Die NERZ war nach der Reihenfolge der deutschen Bootskennungen die vierte Einheit der Klasse 142. Diese Klasse stellte eine Weiterentwicklung der Jaguar- und Seeadler-Klasse und zugleich die letzte deutsche Entwicklung eines klassischen Torpedoschnellbootes dar.
Der schnelle Holzrumpf auf Leichtmetallspanten wurde mit einer geschlossenen Brücke, moderner Feuerleit- und Ortungstechnik sowie einem verbesserten Schutz der Besatzung verbunden. Die Boote waren außerdem mit einer ABC-Schutzanlage ausgestattet, durch die der Innenbereich weitgehend abgeschlossen und mit gefilterter Luft versorgt werden konnte.
Mit ihrer Indienststellung wurde die NERZ dem 7. Schnellbootgeschwader zugeteilt. Der Verband war seit seiner Aufstellung im Jahr 1961 in Kiel beheimatet und erhielt sämtliche zehn Boote der Zobel-Klasse.
Erprobungsboot für Flugkörper
Eine besondere Rolle innerhalb der Klasse übernahm die NERZ bei der Erprobung neuer Waffensysteme.
Zwischen 1963 und 1969 wurde das Boot für Versuche mit unterschiedlichen Flugkörpersystemen eingesetzt. Dabei diente die NERZ als Erprobungsträger in einer Zeit, in der die Bundesmarine den Übergang vom klassischen Torpedoschnellboot zum späteren Flugkörperschnellboot vorbereitete.
Diese Versuche machten die NERZ zu einem wichtigen Bindeglied zwischen den torpedobewaffneten Schnellbooten der frühen Bundesmarine und den späteren Bootsklassen, deren Hauptbewaffnung aus Seezielflugkörpern bestand.

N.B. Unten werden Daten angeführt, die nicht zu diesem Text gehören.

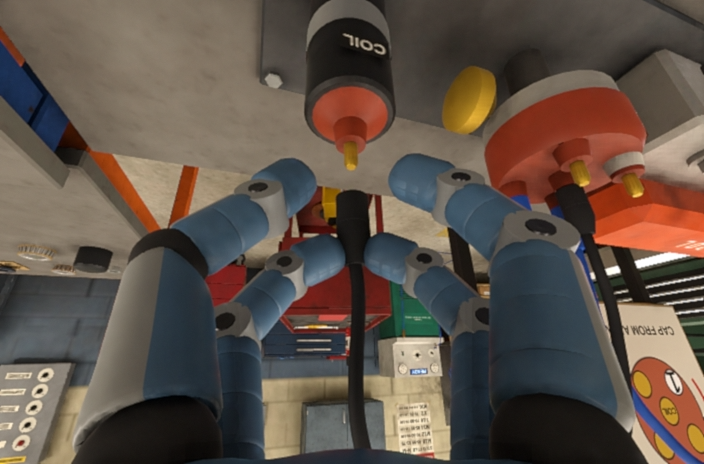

Die Erprobungen bedeuteten jedoch nicht, dass die NERZ dauerhaft als Flugkörperschnellboot ausgerüstet wurde. Im regulären Geschwaderdienst blieb sie ein Torpedoschnellboot der Klasse 142.
Dienst im 7. Schnellbootgeschwader
Das vorgesehene Einsatzgebiet der NERZ lag vor allem in der Ostsee und in den westlichen Ostseezugängen.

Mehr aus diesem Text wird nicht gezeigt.